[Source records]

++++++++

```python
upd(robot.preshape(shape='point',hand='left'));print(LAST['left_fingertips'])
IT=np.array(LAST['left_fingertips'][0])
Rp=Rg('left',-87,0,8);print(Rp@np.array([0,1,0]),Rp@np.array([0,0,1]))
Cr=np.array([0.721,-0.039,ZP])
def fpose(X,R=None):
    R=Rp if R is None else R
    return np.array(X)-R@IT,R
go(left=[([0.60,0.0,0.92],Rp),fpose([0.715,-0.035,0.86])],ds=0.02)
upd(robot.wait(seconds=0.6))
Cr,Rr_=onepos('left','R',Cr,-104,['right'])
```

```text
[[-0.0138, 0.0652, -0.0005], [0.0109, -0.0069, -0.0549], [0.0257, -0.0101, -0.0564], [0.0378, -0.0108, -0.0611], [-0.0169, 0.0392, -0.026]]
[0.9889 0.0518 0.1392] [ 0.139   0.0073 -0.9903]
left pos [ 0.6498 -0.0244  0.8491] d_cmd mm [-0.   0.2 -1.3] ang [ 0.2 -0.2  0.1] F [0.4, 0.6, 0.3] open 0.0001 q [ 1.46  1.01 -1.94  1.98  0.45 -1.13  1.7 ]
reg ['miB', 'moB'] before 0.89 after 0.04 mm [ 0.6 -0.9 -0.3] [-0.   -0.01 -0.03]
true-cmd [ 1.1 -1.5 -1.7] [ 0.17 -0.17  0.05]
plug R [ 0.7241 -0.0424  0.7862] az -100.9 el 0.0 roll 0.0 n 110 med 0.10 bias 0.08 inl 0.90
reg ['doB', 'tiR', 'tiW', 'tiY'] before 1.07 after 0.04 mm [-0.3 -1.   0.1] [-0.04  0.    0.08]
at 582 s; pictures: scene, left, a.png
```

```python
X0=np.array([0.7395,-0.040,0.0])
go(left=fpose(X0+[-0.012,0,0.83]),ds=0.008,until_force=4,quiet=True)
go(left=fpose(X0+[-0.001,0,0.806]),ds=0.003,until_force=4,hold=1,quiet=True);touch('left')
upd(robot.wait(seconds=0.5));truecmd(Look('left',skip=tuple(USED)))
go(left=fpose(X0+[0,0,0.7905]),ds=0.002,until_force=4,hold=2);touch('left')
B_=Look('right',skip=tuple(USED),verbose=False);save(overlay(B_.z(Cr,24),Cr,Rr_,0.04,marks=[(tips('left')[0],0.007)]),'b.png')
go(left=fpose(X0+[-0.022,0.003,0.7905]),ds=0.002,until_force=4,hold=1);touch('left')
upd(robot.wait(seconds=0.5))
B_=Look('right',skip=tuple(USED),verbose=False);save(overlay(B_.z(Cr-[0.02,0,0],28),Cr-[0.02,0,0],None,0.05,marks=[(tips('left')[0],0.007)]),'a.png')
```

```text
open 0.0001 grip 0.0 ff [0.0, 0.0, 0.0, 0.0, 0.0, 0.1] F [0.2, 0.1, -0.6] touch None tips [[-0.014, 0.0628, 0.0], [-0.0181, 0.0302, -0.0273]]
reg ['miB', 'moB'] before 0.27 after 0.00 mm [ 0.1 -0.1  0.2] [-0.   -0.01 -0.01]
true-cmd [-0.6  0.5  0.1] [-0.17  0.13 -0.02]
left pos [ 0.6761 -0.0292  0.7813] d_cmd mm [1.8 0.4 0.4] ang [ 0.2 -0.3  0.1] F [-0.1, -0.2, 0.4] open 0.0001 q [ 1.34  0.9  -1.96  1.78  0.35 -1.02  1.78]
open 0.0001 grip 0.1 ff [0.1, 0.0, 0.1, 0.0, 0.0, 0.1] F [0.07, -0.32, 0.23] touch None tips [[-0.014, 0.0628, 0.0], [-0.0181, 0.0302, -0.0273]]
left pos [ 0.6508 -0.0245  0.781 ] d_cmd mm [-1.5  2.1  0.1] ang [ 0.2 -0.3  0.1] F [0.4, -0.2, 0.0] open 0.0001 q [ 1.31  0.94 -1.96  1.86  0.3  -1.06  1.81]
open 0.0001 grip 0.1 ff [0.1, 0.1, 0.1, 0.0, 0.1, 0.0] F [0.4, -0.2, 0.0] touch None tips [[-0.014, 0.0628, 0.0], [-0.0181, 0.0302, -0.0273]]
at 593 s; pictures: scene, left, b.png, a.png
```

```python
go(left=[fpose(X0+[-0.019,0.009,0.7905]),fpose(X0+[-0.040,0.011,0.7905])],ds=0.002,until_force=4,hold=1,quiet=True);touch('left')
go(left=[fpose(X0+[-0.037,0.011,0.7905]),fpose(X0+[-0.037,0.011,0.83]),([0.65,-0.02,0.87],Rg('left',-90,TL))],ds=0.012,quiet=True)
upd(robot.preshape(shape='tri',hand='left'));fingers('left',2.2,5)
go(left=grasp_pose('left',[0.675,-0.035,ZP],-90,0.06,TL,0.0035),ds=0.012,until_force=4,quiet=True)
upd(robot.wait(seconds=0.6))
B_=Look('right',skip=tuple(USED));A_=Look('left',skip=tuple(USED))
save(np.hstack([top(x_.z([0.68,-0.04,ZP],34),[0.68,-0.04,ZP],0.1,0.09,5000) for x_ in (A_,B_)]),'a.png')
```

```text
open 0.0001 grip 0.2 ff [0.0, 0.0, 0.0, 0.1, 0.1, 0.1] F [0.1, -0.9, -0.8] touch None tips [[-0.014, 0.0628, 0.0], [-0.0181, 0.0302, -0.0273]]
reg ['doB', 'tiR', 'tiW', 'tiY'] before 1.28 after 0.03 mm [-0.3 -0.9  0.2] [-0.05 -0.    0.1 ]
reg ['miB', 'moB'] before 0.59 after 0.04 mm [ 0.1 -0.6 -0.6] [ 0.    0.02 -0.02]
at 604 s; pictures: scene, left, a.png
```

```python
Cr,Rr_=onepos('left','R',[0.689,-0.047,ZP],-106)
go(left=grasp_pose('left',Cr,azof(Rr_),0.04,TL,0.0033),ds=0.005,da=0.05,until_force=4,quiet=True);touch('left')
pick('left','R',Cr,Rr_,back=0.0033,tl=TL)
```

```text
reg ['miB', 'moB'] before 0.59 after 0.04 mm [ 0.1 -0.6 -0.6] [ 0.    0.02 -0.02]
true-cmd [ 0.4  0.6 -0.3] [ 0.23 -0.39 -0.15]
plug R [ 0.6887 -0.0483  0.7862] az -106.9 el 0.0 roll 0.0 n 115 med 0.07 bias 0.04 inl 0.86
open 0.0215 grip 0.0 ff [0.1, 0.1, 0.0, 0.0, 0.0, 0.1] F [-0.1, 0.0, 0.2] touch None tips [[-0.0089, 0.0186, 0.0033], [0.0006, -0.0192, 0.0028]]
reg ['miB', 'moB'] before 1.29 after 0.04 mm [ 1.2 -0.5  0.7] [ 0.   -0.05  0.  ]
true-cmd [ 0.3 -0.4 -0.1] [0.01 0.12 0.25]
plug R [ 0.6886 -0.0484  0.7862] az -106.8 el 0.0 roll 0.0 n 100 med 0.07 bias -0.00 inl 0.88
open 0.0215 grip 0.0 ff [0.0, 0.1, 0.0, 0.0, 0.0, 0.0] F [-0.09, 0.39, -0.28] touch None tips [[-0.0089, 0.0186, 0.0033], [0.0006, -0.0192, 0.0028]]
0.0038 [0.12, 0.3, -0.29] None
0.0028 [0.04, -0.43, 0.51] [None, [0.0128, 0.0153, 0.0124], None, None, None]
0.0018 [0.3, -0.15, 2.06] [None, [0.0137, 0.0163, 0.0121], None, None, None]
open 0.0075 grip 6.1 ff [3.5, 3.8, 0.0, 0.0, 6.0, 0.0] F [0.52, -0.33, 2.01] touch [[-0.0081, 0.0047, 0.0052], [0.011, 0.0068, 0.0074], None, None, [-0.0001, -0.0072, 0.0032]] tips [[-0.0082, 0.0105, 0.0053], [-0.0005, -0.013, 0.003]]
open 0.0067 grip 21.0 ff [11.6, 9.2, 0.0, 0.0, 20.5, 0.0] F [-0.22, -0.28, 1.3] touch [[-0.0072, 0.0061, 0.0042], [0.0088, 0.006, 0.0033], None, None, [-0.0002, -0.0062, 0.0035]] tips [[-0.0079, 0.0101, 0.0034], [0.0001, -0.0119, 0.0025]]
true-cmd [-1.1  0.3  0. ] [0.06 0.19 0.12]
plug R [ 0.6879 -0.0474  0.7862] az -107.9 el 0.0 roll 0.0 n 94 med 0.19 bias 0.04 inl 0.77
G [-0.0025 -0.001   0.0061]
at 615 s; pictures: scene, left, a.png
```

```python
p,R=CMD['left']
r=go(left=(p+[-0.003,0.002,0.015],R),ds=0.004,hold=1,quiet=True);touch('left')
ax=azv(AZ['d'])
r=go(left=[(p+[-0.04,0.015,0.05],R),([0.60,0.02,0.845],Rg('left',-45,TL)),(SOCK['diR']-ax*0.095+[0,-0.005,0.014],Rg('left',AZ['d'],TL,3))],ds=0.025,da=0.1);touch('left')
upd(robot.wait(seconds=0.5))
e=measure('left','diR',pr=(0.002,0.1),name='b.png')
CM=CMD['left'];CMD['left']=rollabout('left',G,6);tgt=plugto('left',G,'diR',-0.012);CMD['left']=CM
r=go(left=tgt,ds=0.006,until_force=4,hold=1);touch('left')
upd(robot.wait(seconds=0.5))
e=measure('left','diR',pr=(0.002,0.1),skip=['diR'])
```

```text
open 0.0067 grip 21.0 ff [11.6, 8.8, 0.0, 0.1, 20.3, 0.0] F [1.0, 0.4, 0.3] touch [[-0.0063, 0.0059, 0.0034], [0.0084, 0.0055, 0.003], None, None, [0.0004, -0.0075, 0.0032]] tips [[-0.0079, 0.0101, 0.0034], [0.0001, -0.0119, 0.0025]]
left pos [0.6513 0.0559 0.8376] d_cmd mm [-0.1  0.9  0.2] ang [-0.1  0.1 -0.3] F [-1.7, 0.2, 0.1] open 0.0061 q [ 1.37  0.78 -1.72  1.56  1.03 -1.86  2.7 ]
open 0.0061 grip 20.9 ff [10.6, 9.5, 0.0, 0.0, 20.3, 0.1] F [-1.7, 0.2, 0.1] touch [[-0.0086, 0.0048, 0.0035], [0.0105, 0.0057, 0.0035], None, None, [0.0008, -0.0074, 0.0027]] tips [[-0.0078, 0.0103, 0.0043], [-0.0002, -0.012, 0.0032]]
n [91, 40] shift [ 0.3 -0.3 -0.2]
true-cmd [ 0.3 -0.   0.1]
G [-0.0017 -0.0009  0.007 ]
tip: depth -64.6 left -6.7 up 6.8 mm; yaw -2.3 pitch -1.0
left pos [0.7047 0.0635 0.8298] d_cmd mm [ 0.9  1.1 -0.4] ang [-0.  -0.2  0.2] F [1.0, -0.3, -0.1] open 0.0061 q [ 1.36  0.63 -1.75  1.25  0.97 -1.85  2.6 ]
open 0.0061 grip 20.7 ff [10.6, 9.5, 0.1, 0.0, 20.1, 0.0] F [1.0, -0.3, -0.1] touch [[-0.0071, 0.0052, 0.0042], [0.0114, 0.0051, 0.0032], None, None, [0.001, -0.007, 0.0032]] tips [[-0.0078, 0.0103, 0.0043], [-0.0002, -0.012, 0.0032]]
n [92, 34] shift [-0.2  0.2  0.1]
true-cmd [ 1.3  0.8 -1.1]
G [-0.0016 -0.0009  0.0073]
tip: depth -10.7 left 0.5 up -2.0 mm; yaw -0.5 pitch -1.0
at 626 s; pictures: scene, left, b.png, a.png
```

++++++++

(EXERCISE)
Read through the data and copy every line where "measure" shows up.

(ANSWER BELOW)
e=measure('left','diR',pr=(0.002,0.1),name='b.png')
e=measure('left','diR',pr=(0.002,0.1),skip=['diR'])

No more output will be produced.